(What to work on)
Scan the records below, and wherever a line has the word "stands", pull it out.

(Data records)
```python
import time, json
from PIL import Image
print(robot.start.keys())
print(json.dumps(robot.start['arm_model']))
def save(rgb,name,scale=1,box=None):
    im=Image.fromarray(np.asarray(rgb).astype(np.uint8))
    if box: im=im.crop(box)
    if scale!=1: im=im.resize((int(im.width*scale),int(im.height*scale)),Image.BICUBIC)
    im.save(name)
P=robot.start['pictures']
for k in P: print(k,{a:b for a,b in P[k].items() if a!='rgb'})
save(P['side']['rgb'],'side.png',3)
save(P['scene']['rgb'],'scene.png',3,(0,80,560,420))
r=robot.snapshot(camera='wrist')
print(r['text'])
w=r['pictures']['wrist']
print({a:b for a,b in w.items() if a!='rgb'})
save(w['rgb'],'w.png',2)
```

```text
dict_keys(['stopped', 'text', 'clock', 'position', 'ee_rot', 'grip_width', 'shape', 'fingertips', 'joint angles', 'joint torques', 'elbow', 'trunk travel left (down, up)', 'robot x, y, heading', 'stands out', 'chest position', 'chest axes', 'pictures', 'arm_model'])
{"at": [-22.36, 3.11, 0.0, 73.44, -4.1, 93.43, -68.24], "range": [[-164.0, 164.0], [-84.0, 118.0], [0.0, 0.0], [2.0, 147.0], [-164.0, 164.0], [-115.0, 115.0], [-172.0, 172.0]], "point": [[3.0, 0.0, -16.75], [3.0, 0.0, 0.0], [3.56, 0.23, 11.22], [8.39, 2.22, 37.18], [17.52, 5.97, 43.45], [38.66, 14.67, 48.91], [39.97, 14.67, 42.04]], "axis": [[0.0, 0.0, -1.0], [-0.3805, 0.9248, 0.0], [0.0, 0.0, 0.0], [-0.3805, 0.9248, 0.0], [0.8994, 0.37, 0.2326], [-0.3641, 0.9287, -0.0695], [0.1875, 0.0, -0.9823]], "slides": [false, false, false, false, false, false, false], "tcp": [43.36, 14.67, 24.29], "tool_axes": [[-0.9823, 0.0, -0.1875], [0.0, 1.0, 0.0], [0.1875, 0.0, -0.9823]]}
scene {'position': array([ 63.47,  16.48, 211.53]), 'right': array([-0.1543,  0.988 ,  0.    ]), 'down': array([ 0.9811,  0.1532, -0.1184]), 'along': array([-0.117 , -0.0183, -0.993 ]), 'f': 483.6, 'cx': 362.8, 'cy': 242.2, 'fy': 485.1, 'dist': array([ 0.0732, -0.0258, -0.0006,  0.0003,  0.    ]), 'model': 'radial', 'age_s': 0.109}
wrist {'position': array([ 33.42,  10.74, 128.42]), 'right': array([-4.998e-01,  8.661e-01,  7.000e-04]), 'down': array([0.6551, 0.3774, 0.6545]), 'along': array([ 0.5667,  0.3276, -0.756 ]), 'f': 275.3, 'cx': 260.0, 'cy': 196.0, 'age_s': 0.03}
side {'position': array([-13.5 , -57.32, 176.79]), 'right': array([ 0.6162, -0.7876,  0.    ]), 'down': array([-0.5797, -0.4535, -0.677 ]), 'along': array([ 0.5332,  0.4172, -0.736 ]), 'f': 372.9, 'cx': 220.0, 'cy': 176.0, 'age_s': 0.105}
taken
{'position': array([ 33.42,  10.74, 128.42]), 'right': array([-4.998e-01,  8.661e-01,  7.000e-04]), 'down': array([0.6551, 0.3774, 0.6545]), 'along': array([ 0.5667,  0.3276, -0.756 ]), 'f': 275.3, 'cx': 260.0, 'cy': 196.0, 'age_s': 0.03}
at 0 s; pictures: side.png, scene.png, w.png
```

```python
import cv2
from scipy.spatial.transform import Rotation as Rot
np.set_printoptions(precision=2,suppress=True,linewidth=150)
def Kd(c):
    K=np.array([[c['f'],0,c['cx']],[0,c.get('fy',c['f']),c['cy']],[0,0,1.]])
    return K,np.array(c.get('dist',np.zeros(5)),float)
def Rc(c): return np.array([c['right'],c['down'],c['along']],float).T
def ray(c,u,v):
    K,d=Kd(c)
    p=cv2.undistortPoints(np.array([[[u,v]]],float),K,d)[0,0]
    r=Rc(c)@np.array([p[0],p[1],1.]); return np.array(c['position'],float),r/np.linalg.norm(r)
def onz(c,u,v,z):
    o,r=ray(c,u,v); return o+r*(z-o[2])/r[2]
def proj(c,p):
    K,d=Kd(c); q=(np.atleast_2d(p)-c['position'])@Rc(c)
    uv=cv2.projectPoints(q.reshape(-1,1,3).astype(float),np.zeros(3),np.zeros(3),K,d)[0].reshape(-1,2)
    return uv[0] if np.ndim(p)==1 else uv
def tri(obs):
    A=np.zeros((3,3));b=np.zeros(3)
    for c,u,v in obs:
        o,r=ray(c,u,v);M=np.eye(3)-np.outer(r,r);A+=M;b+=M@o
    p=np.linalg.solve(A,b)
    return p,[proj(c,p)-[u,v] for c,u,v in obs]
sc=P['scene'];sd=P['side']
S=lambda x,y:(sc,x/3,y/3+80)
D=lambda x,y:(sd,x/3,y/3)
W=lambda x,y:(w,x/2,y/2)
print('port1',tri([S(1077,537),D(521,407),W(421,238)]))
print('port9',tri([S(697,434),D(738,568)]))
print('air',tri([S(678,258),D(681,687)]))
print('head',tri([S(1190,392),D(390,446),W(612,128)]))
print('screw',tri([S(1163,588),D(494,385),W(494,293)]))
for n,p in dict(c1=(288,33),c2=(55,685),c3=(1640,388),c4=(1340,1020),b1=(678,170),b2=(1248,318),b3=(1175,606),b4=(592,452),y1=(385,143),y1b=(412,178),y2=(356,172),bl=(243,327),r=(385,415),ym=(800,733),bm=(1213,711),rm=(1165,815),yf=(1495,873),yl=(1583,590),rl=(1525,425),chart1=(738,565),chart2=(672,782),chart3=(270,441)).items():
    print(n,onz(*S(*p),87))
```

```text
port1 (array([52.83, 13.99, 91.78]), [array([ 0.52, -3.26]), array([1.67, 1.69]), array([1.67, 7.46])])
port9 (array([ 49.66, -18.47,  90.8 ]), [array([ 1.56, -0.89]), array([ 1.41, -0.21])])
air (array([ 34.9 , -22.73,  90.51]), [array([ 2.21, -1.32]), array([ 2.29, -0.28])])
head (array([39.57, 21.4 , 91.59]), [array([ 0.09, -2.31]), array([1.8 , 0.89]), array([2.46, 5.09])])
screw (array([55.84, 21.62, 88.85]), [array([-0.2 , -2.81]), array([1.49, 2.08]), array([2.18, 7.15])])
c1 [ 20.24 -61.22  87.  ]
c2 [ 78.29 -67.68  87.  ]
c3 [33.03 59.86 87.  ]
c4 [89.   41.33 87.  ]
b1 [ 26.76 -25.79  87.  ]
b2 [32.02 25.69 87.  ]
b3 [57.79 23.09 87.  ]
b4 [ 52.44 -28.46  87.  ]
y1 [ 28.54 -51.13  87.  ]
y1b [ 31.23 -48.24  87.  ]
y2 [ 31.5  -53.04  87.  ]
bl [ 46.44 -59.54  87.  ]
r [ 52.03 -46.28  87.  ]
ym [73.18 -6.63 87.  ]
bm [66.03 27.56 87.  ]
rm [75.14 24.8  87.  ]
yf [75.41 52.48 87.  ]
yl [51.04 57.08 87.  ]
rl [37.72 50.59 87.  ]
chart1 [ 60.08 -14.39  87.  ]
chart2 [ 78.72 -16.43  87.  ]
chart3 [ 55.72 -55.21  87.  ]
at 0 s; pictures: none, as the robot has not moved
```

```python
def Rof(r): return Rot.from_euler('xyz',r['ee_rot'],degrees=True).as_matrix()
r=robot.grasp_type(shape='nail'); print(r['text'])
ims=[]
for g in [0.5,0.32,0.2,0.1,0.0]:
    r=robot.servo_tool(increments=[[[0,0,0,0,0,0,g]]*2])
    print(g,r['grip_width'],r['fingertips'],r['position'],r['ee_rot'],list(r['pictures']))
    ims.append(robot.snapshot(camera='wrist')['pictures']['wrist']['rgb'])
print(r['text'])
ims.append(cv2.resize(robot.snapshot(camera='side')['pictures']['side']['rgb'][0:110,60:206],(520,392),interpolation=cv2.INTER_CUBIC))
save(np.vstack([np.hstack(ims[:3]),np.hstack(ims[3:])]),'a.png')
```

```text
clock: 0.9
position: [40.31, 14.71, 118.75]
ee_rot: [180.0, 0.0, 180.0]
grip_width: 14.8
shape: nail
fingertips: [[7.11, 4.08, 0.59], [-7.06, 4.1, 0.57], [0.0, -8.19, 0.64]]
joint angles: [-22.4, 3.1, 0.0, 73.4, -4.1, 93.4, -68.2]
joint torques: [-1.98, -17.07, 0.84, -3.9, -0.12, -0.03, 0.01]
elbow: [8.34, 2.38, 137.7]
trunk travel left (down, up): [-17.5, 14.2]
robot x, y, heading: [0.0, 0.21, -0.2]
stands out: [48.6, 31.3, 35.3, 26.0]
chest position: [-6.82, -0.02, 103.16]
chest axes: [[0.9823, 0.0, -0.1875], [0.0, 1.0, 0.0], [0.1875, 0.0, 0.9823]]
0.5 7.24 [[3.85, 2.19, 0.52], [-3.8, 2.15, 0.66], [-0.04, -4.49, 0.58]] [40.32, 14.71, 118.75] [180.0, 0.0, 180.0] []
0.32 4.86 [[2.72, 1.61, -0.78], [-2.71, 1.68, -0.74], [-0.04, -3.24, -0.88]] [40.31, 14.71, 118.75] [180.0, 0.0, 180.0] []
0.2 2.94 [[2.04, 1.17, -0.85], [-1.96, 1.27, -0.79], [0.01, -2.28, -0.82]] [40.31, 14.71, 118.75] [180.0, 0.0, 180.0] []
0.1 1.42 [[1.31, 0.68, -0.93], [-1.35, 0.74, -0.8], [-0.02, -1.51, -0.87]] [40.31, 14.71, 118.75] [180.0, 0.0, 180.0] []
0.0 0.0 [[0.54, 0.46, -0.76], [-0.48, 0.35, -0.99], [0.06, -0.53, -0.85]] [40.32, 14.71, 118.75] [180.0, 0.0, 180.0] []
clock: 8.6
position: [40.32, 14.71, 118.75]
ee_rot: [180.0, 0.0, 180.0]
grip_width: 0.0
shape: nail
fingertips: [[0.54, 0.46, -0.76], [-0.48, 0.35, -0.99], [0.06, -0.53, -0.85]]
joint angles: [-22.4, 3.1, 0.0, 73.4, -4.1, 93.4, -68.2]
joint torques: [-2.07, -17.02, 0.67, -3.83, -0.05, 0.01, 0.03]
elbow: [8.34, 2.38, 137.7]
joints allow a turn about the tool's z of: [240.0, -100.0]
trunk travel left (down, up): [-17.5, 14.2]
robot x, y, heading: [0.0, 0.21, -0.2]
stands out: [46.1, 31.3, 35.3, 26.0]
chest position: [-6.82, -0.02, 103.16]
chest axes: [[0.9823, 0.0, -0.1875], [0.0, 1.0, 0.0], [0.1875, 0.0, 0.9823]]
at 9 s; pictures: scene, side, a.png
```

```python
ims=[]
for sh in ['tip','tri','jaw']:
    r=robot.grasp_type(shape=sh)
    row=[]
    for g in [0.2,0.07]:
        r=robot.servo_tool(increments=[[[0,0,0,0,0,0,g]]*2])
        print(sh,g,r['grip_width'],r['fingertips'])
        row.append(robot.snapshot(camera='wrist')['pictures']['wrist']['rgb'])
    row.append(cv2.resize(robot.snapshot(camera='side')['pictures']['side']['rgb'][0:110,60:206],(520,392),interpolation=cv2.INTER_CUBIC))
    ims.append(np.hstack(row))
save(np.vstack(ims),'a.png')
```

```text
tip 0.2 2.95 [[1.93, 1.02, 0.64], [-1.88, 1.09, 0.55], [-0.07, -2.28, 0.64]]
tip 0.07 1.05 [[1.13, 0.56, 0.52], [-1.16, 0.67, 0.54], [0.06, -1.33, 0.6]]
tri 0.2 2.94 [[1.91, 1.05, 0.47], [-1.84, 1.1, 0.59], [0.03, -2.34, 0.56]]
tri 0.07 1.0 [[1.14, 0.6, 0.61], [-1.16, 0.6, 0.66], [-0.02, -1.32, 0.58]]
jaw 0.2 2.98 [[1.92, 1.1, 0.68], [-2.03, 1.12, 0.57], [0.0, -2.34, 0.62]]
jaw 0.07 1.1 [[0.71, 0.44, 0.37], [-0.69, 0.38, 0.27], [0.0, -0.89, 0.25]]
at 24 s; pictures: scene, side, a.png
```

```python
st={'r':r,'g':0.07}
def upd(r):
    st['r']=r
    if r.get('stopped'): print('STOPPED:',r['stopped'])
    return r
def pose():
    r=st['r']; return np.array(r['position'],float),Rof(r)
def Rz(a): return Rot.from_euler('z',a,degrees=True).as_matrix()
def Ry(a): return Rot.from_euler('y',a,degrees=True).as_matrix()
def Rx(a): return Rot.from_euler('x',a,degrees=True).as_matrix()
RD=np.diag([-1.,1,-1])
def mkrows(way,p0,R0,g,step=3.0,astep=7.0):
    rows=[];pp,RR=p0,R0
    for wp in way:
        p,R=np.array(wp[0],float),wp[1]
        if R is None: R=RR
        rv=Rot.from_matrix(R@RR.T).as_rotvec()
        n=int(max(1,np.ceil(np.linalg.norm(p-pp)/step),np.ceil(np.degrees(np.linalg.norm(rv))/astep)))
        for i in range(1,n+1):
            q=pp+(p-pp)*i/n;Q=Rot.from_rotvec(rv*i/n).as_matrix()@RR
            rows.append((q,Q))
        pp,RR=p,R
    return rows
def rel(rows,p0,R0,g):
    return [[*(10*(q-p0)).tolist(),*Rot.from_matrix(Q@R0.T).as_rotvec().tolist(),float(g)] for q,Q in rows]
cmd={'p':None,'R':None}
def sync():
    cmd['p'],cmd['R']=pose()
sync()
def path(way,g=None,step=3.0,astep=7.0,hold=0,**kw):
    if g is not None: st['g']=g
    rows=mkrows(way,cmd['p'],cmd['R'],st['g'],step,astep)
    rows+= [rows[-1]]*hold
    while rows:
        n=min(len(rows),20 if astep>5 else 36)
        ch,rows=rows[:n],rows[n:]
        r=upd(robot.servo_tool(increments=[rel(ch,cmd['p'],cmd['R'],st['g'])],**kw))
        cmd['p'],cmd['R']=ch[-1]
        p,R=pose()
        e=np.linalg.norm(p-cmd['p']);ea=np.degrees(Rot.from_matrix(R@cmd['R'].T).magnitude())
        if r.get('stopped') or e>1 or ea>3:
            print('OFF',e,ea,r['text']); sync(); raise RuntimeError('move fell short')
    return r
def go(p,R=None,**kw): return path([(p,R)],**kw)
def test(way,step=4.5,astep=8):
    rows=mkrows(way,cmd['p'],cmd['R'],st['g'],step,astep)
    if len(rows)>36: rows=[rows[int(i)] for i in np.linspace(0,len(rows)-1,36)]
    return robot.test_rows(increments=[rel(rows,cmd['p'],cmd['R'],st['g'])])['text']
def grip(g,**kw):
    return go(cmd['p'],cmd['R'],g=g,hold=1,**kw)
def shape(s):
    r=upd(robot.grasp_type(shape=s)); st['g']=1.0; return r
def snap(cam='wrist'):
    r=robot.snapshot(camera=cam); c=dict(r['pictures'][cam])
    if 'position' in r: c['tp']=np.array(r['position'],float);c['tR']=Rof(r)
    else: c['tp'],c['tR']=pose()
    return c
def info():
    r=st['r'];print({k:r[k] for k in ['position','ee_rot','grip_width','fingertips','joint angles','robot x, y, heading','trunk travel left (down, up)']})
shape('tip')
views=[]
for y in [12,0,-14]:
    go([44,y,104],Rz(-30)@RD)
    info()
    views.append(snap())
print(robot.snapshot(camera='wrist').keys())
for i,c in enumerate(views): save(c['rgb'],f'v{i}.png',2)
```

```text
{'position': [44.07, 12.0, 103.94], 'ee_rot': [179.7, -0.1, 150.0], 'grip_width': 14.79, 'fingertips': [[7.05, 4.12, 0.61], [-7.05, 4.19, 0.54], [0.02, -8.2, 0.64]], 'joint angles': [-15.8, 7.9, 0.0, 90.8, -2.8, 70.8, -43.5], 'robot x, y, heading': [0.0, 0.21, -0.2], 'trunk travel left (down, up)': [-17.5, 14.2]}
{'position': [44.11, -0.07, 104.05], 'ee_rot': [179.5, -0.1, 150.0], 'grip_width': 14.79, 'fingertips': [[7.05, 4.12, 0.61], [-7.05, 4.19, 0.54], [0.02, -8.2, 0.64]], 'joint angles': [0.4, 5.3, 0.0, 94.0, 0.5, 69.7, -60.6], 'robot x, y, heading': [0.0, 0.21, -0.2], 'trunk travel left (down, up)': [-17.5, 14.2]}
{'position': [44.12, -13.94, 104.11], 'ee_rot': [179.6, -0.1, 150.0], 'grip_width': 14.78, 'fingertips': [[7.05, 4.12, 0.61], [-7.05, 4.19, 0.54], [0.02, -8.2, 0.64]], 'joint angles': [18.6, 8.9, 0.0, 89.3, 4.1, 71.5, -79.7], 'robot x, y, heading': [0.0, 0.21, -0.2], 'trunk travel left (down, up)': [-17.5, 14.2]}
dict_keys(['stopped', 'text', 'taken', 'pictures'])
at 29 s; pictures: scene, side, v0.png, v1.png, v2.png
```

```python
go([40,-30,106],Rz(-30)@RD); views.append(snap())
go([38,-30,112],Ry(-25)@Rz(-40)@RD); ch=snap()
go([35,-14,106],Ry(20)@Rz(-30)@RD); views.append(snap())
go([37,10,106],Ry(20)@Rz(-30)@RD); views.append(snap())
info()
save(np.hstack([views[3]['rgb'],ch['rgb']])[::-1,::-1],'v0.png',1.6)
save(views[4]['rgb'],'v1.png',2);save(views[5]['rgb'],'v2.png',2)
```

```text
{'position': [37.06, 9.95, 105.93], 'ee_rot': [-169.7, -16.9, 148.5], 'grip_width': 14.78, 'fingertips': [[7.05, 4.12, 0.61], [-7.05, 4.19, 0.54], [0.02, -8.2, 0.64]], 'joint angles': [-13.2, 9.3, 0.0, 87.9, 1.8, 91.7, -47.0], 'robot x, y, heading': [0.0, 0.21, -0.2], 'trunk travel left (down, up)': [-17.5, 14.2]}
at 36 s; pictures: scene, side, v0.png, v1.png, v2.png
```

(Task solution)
dict_keys(['stopped', 'text', 'clock', 'position', 'ee_rot', 'grip_width', 'shape', 'fingertips', 'joint angles', 'joint torques', 'elbow', 'trunk travel left (down, up)', 'robot x, y, heading', 'stands out', 'chest position', 'chest axes', 'pictures', 'arm_model'])
stands out: [48.6, 31.3, 35.3, 26.0]
stands out: [46.1, 31.3, 35.3, 26.0]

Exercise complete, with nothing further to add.